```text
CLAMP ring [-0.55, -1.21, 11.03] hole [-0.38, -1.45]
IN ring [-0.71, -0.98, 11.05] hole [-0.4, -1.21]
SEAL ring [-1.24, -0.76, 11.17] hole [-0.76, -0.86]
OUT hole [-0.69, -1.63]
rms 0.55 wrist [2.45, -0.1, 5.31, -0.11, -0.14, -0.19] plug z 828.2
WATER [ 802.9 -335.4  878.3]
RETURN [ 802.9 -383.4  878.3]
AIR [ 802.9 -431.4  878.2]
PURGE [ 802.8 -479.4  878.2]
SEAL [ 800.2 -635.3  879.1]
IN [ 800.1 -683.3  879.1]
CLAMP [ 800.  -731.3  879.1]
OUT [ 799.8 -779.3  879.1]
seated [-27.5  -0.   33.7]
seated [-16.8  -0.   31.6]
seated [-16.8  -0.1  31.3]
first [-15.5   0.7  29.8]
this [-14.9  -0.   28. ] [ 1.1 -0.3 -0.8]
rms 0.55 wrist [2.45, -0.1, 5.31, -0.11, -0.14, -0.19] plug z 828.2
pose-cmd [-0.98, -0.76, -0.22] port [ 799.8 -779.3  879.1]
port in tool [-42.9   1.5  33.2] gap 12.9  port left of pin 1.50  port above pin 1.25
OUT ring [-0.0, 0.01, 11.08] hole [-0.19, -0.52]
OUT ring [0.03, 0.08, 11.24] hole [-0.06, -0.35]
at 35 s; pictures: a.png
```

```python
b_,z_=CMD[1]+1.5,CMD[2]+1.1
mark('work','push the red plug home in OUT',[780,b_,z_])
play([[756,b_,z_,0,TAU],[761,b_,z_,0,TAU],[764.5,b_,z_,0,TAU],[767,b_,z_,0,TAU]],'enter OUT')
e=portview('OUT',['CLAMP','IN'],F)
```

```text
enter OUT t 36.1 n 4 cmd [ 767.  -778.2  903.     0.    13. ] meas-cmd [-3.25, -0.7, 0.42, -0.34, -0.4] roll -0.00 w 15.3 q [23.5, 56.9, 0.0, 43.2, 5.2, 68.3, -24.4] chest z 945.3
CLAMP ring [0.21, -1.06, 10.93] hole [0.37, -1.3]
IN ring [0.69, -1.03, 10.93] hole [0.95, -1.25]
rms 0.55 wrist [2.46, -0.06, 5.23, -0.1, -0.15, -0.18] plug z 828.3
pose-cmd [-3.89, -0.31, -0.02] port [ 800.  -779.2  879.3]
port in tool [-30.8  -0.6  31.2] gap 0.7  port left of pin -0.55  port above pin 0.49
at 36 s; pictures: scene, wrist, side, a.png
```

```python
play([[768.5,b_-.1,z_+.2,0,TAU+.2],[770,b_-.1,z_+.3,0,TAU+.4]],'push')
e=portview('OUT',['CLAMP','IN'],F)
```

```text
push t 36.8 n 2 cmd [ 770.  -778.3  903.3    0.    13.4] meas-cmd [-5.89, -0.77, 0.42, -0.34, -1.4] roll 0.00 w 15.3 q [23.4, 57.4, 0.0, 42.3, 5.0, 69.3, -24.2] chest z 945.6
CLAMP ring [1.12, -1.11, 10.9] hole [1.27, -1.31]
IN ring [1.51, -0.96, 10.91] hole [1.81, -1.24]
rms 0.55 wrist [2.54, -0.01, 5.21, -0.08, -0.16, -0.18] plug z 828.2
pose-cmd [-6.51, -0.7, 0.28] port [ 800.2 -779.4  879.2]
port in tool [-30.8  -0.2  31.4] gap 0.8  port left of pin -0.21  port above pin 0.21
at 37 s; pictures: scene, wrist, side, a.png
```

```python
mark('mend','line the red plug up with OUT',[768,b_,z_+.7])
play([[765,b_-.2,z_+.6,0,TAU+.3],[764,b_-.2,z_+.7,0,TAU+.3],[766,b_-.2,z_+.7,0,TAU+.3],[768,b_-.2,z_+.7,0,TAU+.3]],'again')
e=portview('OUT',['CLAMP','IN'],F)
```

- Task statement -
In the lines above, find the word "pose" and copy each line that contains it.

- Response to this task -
pose-cmd [-0.98, -0.76, -0.22] port [ 799.8 -779.3  879.1]
pose-cmd [-3.89, -0.31, -0.02] port [ 800.  -779.2  879.3]
pose-cmd [-6.51, -0.7, 0.28] port [ 800.2 -779.4  879.2]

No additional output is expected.